メルセデス・マイバッハEQS 680 SUV「意外に民主的かも?」

そもそもメルセデス超えのグレートすぎるマイバッハで、しかもEV専用サブ・ブランドとして産まれたEQシリーズの、さらにSクラスSUVに相当するEQS SUVベースのEV。

その権威の重ね着っぷりにまずビビるが、正直見た目はサイズ以上に可愛い。全長5.1mに全幅2m超えだが、太めの超空力フォルムがデカさを和らげる。セダンじゃなくて逆に良かった、である。

メルセデス・マイバッハEQS 680 SUV

ただし乗ると全面キルティング加工されたホワイト本革内装に圧倒され、超巨大ディスプレイと相まって走る宇宙船の如し。しかもベースのEQS SUVと違い、広大な室内を4座に割り切った超贅沢空間。対抗するとしたらレクサスLMぐらいだが、冷静に見るとこっちの方が民主的で疲れないかも。

メルセデス・マイバッハEQS 680 SUV

まずリア席からの壁のない開放感は気楽。
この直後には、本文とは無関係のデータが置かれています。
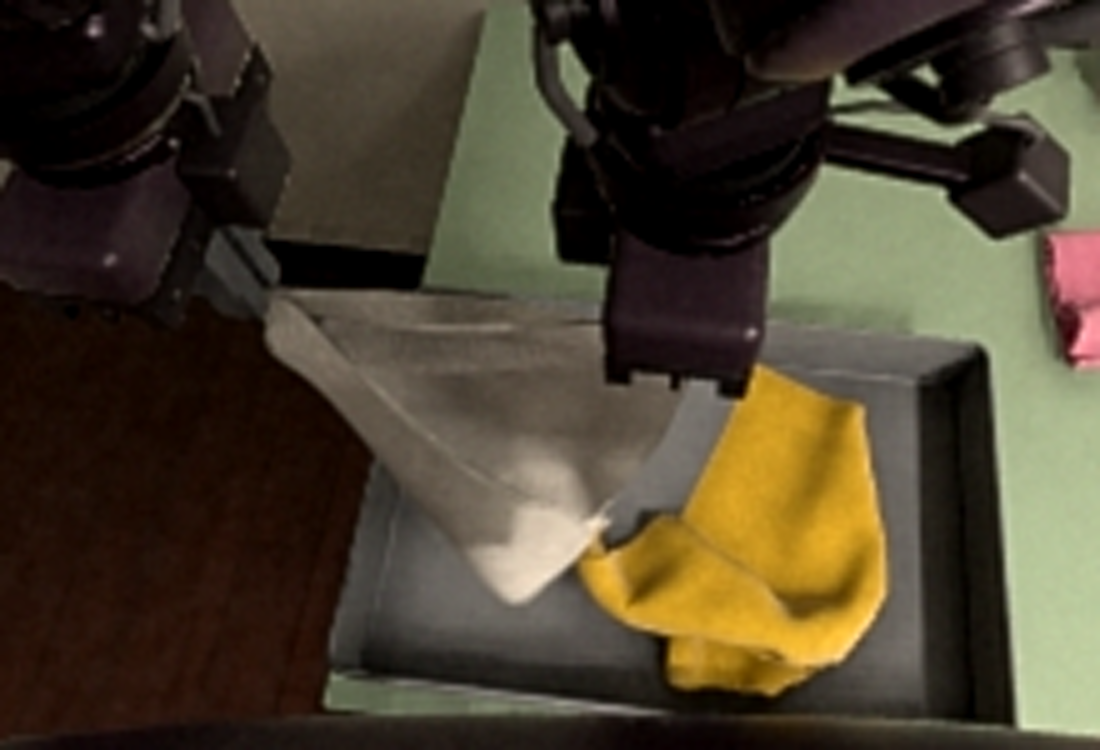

LMのパーティション付きはドライバーが下僕っぽくなってしまう。なによりサイズの割にフラットな走りは衝撃的。LMは意外にピッチング激しく酔いそうになるがそれは皆無。きっとこれを買える人は少ないはず。だが全員がきっとキモチいいのだ。

「母国で求められる考え方」小沢コージから見た、いまのガイシャのここがスゴい!

昔ほど技術や質感の差は当然無く、すべては母国(メインマーケット)で求められる性能、考え方の差だ。

高速150km /h以上の安定感、ステアリングやパワーフィールの良さはドイツの主にベンツ、BMW、アウディ、楽しさと安心感のバランスはアルピナ、ポルシェがいい。今もぶっちぎり。



ジープに代表される力強いデザインや骨太なタッチはアメリカ車ならでは、モーガンやスーパーセブンのシーラカンス的モノ作りもイギリス車でしかありえない。

逆にスマホライクな使い勝手とコスパならBYD、ヒョンデなどが優れている。アジア車に抵抗ある人も多いだろうがコレは本当。ヒョンデ・アイオニック5Nのデジタルエンタメ度はどのメーカーも「やられた」と思っている。

日本車のメリットは端的に燃費とコスパと耐久性。差というより「考え方の違い」「歴史の差」だ。ラーメンは日本がブッチギリ、牛ステーキならアメリカが旨いのと同じなのだ。